La scala scivolò dentro quasi nell’attimo in cui il cerchio di tetto toccò il suolo. La signorina Morley, che già si teneva pronta a balzare, sparì in un lampo. La signora Schuster la seguì, un po’ più lentamente, ma sempre a una velocità lodevolissima. Un secondo dopo saliva la signora Williams. Ora toccava agli uomini… Prima Baldur, probabilmente, per via dell’ordine alfabetico.

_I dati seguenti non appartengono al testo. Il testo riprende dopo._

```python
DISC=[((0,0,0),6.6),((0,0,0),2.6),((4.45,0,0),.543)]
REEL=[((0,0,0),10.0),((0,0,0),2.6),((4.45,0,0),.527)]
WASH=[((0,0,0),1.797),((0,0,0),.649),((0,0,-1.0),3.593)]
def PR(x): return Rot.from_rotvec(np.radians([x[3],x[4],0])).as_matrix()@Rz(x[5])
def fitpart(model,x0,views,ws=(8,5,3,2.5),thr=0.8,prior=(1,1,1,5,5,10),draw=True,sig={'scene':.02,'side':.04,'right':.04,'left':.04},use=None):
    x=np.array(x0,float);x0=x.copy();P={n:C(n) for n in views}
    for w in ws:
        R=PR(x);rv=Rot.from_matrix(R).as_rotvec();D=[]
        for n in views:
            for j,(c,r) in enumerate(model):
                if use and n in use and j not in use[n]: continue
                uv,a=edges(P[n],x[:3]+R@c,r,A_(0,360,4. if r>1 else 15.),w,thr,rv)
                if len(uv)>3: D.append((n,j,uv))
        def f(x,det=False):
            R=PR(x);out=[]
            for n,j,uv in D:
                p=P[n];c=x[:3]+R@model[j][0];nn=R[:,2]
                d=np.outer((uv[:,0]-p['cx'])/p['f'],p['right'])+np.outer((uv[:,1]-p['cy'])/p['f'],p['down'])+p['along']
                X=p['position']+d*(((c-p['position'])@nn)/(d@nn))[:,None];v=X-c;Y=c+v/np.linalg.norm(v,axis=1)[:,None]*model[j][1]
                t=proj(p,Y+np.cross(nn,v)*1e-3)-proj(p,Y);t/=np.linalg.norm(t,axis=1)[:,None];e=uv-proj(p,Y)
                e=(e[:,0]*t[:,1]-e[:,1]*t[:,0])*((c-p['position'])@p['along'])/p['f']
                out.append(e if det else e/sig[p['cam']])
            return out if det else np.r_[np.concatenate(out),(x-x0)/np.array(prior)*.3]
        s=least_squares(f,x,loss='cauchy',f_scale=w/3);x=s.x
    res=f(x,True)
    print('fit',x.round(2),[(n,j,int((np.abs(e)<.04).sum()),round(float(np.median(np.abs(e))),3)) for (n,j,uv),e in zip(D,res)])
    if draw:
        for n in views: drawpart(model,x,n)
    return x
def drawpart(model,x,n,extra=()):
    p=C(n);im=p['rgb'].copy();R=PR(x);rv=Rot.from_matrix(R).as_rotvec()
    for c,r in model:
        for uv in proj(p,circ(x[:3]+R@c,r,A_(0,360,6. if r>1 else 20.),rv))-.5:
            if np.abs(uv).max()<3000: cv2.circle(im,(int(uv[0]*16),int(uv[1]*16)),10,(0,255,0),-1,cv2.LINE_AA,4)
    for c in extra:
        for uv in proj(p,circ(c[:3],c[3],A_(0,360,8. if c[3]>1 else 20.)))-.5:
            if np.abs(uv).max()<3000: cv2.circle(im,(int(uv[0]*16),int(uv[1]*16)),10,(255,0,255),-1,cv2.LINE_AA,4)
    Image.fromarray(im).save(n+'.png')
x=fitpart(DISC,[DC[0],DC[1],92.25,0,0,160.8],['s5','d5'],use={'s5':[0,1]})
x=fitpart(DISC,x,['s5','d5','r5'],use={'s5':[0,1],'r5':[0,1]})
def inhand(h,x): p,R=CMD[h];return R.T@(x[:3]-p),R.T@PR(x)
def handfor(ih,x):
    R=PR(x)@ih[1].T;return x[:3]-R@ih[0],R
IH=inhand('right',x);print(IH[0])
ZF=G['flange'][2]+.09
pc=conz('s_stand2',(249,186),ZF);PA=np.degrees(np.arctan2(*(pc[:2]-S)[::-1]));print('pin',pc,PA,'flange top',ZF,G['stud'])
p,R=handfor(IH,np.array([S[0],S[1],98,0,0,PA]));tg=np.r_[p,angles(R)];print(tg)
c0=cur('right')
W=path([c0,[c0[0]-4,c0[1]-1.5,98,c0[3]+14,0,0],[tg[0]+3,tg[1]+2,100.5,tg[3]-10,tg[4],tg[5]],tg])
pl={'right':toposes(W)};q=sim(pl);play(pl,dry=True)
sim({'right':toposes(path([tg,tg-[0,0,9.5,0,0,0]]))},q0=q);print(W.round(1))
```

Restavano solo una dozzina di persone nella cabina, quando la porta barricata venne divelta dai cardini e la valanga di polvere irruppe con violenza.

La prima ondata investì Pat mentre tentava di risalire il pendio della cabina. Leggera e impalpabile coma era, rallentava i movimenti, tanto che pareva di muoversi in un mare di colla. Pat tossiva ed era mezzo accecato, ma poteva ancora respirare.

Nell’oscurità, sentiva ancora Sue che contava… «Quindici, sedici, diciassette… diciotto, diciannove…» mentre guidava i passeggeri verso la salvezza. Lui avrebbe voluto farla salire con le altre donne, ma Sue era ancora al suo posto, per proteggere i passeggeri. Mentre lottava con la polvere che ormai gli arrivava quasi al, la vita, Pat sentì per Sue un amore così grande che quasi gli sembrò che il suo cuore scoppiasse. Ora non aveva più dubbi. Il vero amore era un perfetto equilibrio tra il desiderio e la tenerezza. Il primo esisteva già da molto, e adesso la seconda si rivelava in pieno.

«Venti… tocca a voi, commodoro… svelto!»

«Salite voi, Susan!» ordinò il commodoro. «Subito, sul» Pat non vide quel che avveniva, perché era ancora semiaccecato dalla polvere e dall’oscurità, ma immaginò che Hansteen avesse addirittura scagliato la ragazza attraverso l’apertura.